From the moment the problem is identified until it is solved, every project goes through a series of design phases known as the project cycle. Each phase in the project cycle is crucial and needs to be fully completed and perfected before moving onto the next phase. Mimicking that real professional experience, the capstone is organized around the phases of the project cycle. At the completion of the semester, participants will become both fully versed in Project Cycle Management (PCM is the results-based decision-making tool used widely in development focused organizations at all levels) and will have had opportunity to apply PCM tools to their own project ideas. They will have a complete project proposal that can be submitted for fundraising purposes and can be used for a graduation portfolio showcasing their applied training to prospective employers.

PIA 2096 Capstone: Managing the Military

Professor Ryan Grauer, Thursdays 9 a.m. to noon

This research-oriented capstone introduces students to the myriad ways in which the “civil-military problematique” permeates governance of and attempts to maintain stability in states in the contemporary world and gives them the opportunity to apply what they have learned in GSPIA to better understand how democracies, in particular, manage the portion of their population that has been trained and equipped to use force to change political outcomes.

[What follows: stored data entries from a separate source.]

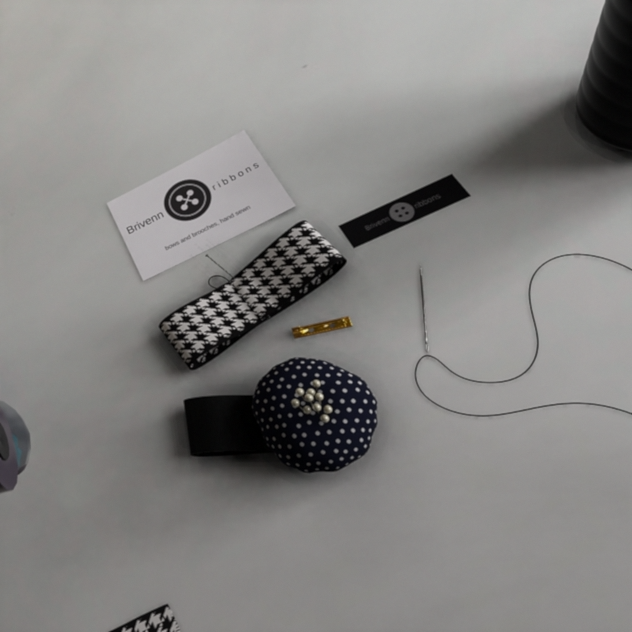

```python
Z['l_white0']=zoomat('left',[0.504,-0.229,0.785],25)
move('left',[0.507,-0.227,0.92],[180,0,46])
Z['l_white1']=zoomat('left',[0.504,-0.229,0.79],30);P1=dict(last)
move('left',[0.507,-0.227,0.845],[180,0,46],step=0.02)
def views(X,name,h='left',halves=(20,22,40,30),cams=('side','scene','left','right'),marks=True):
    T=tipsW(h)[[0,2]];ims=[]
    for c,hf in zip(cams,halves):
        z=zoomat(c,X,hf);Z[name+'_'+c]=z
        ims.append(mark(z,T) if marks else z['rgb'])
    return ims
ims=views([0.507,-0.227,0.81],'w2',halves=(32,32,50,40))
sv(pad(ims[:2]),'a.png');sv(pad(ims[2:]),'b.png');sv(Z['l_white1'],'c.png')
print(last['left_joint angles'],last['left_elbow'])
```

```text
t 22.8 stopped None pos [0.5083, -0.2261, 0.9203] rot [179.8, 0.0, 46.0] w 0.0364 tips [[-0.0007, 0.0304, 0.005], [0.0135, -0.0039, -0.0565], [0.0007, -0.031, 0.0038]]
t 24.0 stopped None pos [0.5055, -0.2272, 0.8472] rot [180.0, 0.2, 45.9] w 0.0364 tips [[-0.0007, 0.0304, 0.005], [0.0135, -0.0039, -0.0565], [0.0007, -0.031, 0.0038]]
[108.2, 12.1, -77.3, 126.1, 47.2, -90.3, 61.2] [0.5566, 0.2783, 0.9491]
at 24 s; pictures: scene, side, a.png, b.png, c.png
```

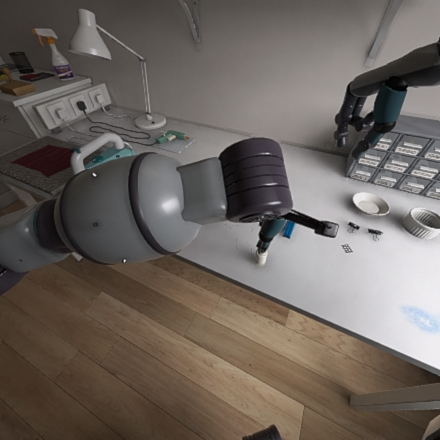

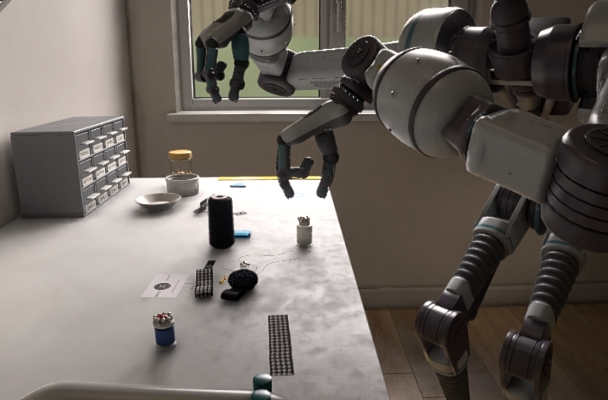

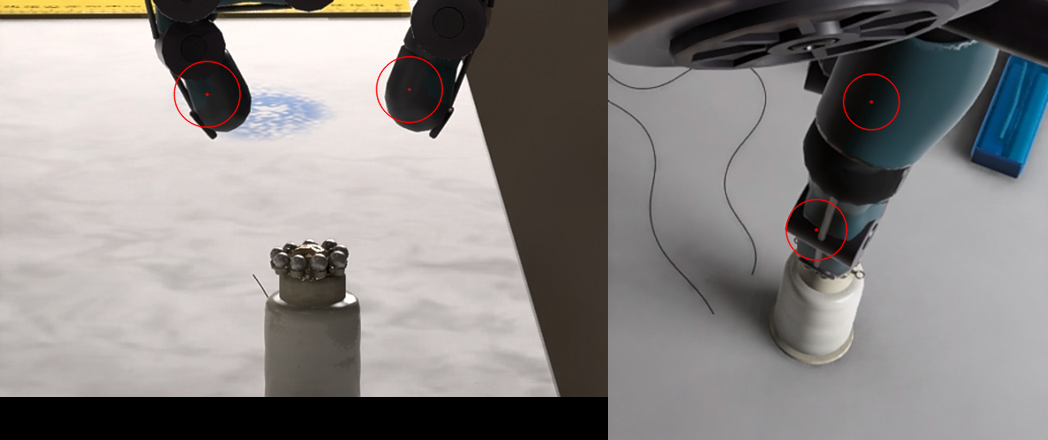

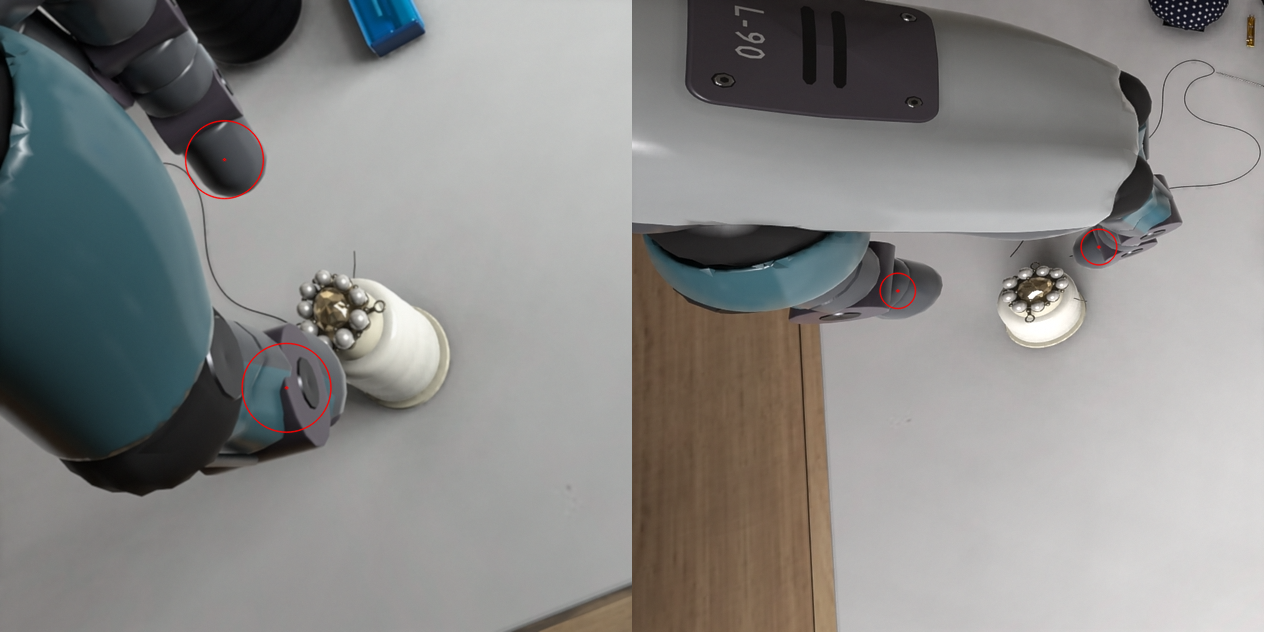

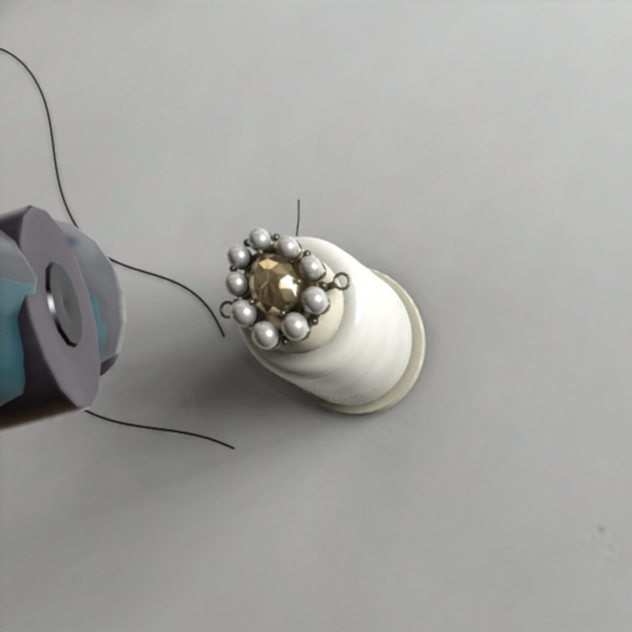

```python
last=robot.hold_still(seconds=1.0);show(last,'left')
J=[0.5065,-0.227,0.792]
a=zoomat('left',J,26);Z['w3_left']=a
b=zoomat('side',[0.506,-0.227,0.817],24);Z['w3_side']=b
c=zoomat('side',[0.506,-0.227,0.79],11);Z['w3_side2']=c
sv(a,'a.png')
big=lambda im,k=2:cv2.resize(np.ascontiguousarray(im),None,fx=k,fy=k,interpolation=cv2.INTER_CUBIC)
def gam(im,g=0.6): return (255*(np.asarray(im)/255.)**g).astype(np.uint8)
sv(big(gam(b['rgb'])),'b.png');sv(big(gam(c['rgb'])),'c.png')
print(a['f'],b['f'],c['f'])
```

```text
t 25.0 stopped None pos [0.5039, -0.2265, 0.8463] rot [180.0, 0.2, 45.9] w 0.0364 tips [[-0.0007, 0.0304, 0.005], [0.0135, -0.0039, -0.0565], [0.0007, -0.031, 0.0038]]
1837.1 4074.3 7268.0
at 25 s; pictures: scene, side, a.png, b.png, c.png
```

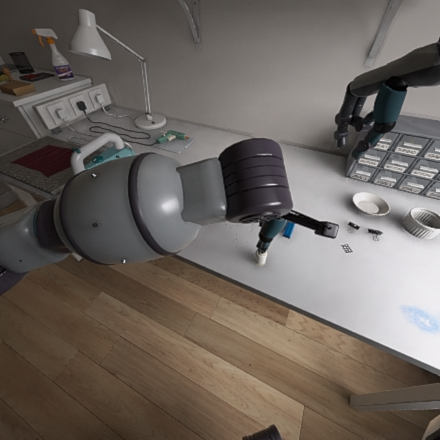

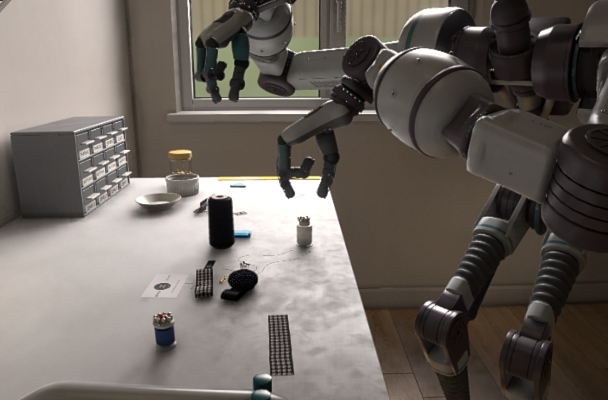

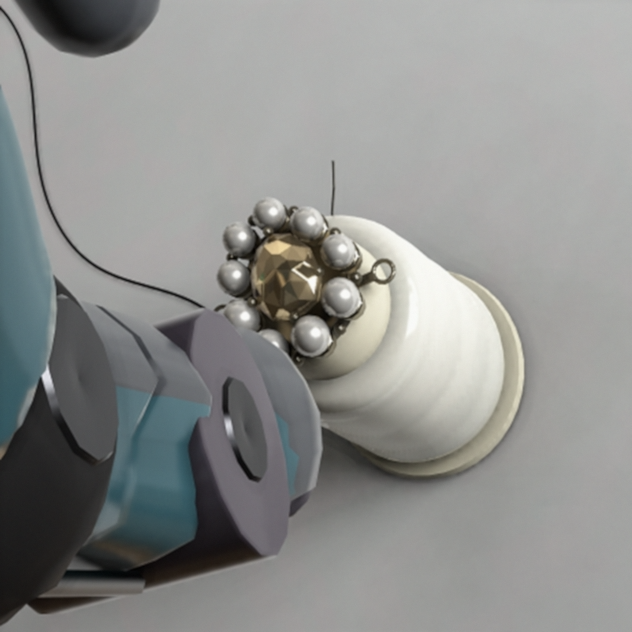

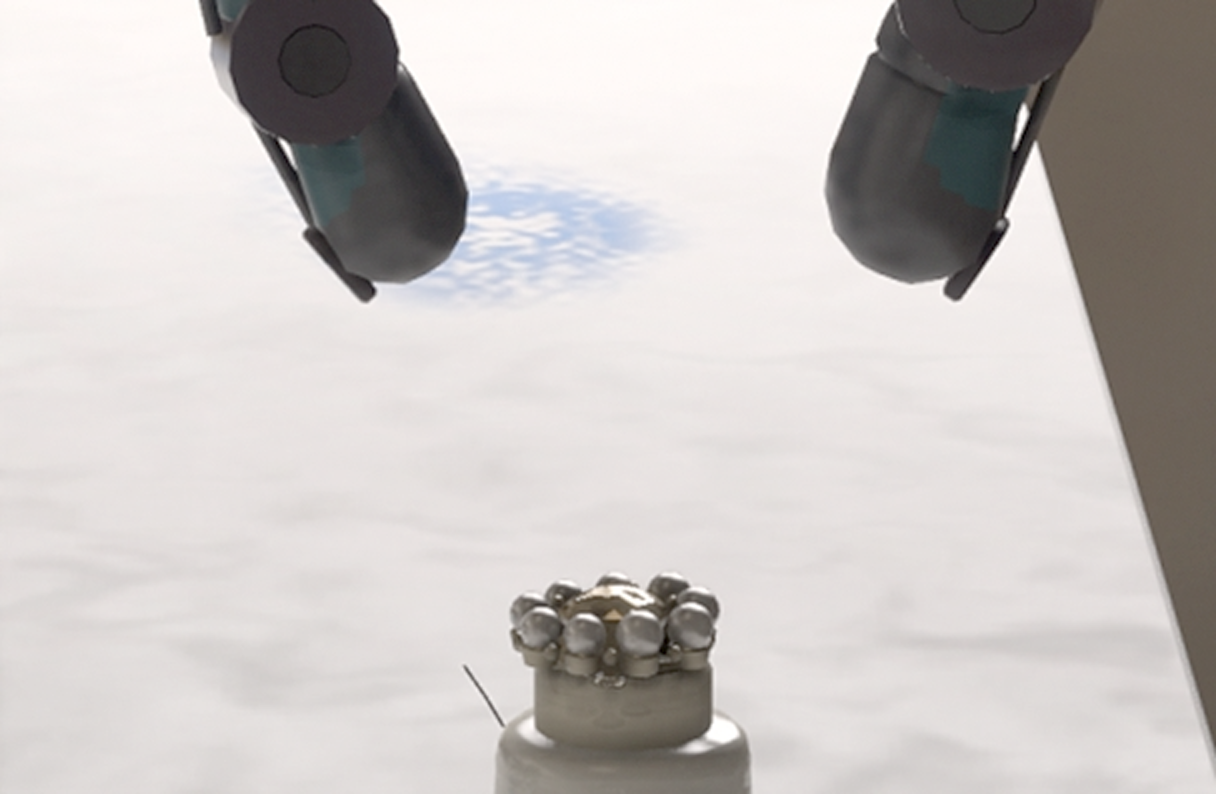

The civil-military problematique is that states must have a military institution that is simultaneously strong enough to protect the political community from enemies and obedient enough not to pose a threat itself to that political community. Achieving such an outcome requires proper definition of what counts as military and what counts as civilian, how much say civilians should have over military operational matters, and how much influence the military should have on civilian policy decisions. The range of issues that speak to such matters is virtually limitless, spanning from topics like food deserts that impact military recruitment to the environmental impact of basing policies to veteran endorsements of political candidates to civilian definition of rules of engagement and selection of operational targets. There is little policy in modern democratic states that is not relevant to the problematique in some fashion. Accordingly, this capstone is appropriate for all GSPIA students, regardless of program or major.

By the end of the semester, students will have, either individually or in groups, produced a substantial research product on a policy-relevant question related to the problematique and, in the process, deepened their appreciation and understanding of the challenges of managing the military.